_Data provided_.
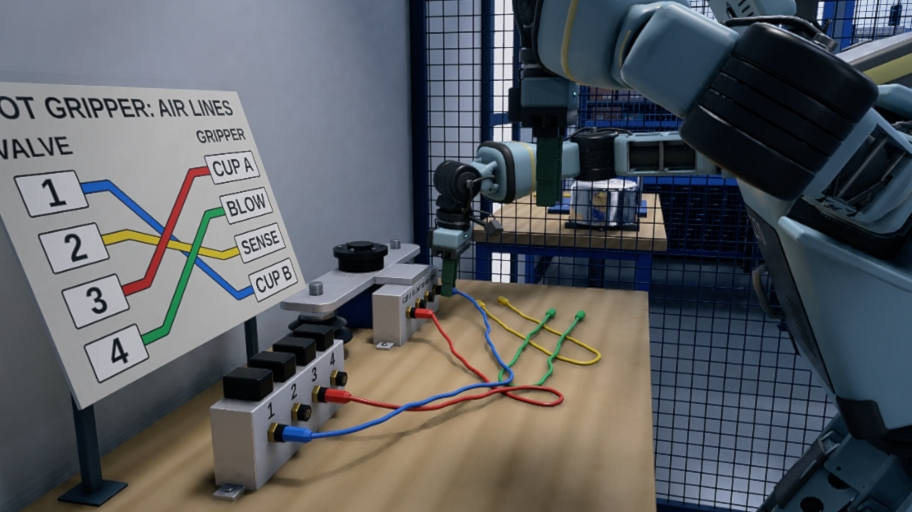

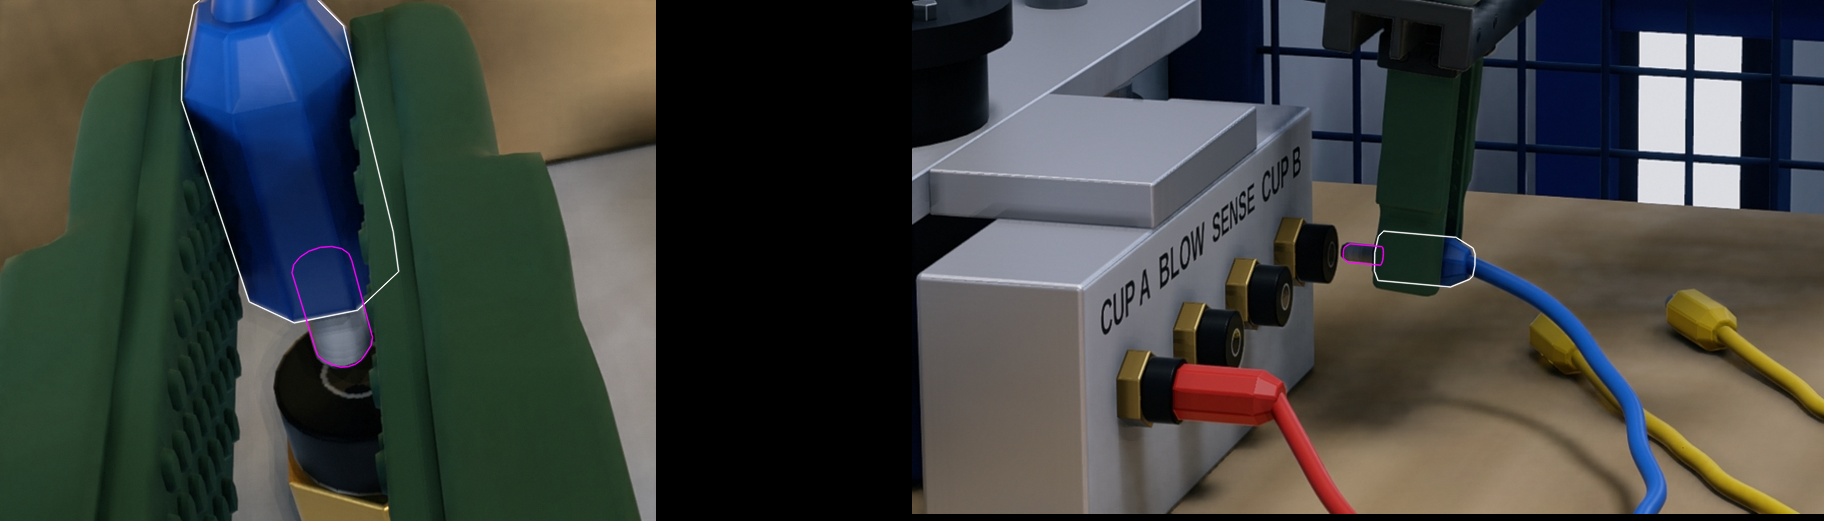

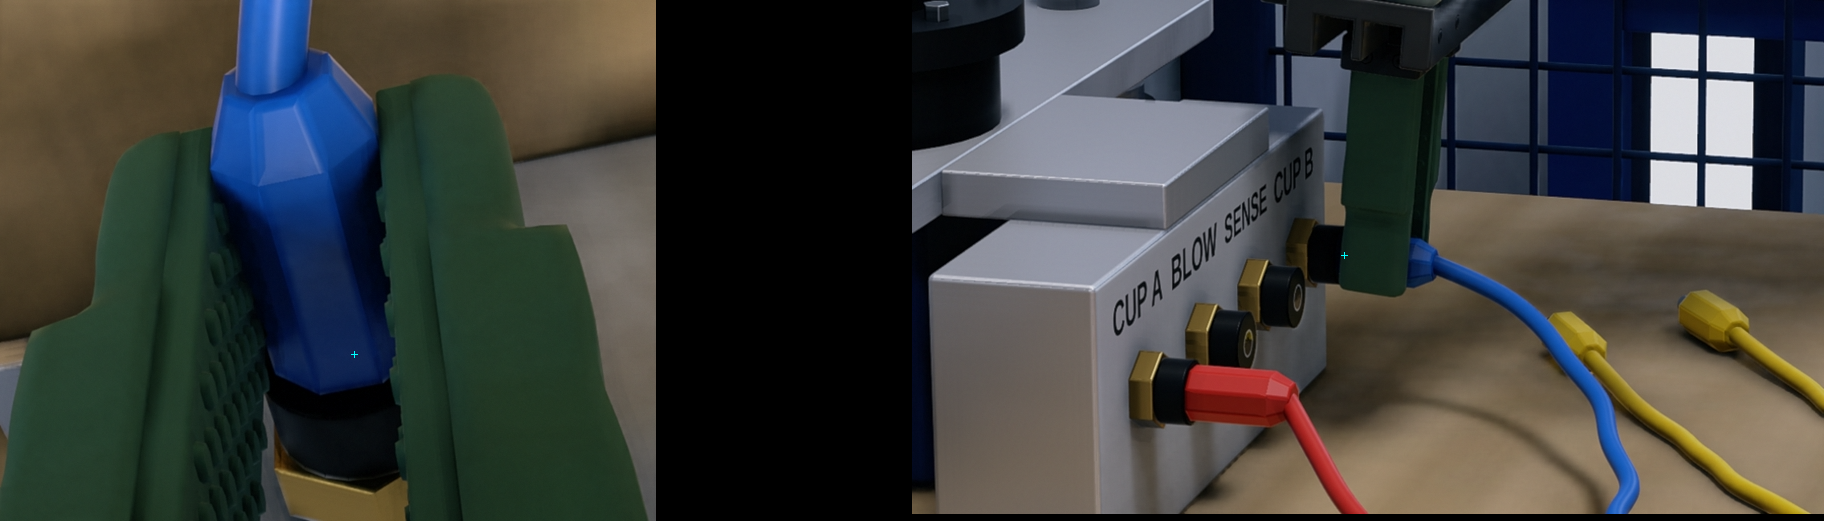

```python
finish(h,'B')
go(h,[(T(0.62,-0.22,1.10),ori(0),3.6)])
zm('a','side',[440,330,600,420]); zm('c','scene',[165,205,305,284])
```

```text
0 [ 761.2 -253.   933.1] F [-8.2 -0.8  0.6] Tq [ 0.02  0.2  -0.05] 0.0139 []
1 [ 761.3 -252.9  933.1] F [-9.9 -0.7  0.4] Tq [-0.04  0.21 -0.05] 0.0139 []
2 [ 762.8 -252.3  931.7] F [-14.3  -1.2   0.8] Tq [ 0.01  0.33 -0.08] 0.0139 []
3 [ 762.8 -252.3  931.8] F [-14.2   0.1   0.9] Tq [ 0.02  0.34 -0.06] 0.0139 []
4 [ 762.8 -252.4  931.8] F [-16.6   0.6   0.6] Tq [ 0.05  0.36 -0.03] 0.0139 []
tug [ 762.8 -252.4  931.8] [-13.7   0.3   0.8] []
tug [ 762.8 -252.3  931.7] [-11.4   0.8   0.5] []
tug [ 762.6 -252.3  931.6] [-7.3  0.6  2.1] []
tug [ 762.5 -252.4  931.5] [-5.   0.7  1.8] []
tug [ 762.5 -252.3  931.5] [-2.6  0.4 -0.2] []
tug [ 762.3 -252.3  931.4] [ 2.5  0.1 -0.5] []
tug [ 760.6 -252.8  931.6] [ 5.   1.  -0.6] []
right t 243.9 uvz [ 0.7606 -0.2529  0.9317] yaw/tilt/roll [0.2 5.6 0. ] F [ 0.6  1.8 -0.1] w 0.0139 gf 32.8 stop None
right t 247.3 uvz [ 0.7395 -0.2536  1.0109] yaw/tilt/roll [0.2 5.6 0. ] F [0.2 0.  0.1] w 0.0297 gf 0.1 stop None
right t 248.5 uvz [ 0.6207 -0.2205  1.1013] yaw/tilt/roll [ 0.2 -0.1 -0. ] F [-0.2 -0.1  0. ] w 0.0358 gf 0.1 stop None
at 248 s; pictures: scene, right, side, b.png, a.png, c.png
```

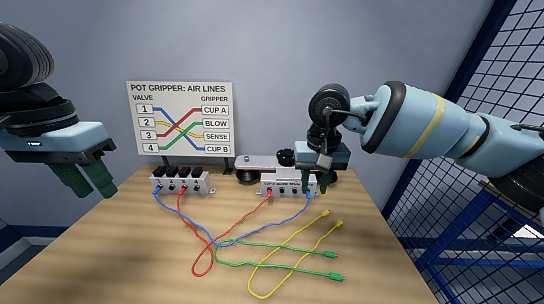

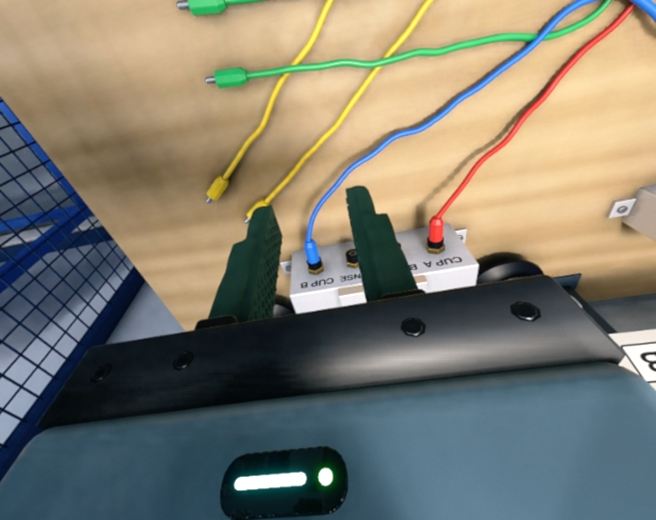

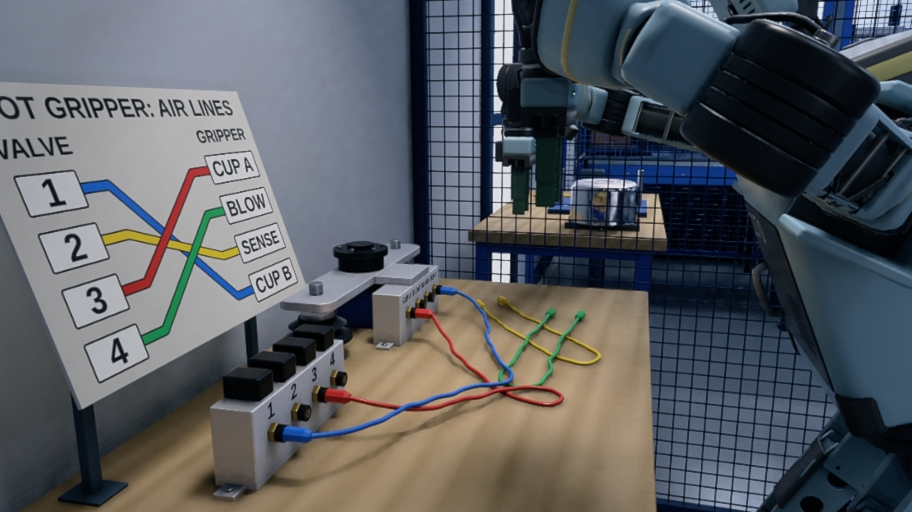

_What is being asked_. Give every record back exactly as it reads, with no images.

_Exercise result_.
```python
finish(h,'B')
go(h,[(T(0.62,-0.22,1.10),ori(0),3.6)])
zm('a','side',[440,330,600,420]); zm('c','scene',[165,205,305,284])
```

```text
0 [ 761.2 -253.   933.1] F [-8.2 -0.8  0.6] Tq [ 0.02  0.2  -0.05] 0.0139 []
1 [ 761.3 -252.9  933.1] F [-9.9 -0.7  0.4] Tq [-0.04  0.21 -0.05] 0.0139 []
2 [ 762.8 -252.3  931.7] F [-14.3  -1.2   0.8] Tq [ 0.01  0.33 -0.08] 0.0139 []
3 [ 762.8 -252.3  931.8] F [-14.2   0.1   0.9] Tq [ 0.02  0.34 -0.06] 0.0139 []
4 [ 762.8 -252.4  931.8] F [-16.6   0.6   0.6] Tq [ 0.05  0.36 -0.03] 0.0139 []
tug [ 762.8 -252.4  931.8] [-13.7   0.3   0.8] []
tug [ 762.8 -252.3  931.7] [-11.4   0.8   0.5] []
tug [ 762.6 -252.3  931.6] [-7.3  0.6  2.1] []
tug [ 762.5 -252.4  931.5] [-5.   0.7  1.8] []
tug [ 762.5 -252.3  931.5] [-2.6  0.4 -0.2] []
tug [ 762.3 -252.3  931.4] [ 2.5  0.1 -0.5] []
tug [ 760.6 -252.8  931.6] [ 5.   1.  -0.6] []
right t 243.9 uvz [ 0.7606 -0.2529  0.9317] yaw/tilt/roll [0.2 5.6 0. ] F [ 0.6  1.8 -0.1] w 0.0139 gf 32.8 stop None
right t 247.3 uvz [ 0.7395 -0.2536  1.0109] yaw/tilt/roll [0.2 5.6 0. ] F [0.2 0.  0.1] w 0.0297 gf 0.1 stop None
right t 248.5 uvz [ 0.6207 -0.2205  1.1013] yaw/tilt/roll [ 0.2 -0.1 -0. ] F [-0.2 -0.1  0. ] w 0.0358 gf 0.1 stop None
at 248 s; pictures: scene, right, side, b.png, a.png, c.png
```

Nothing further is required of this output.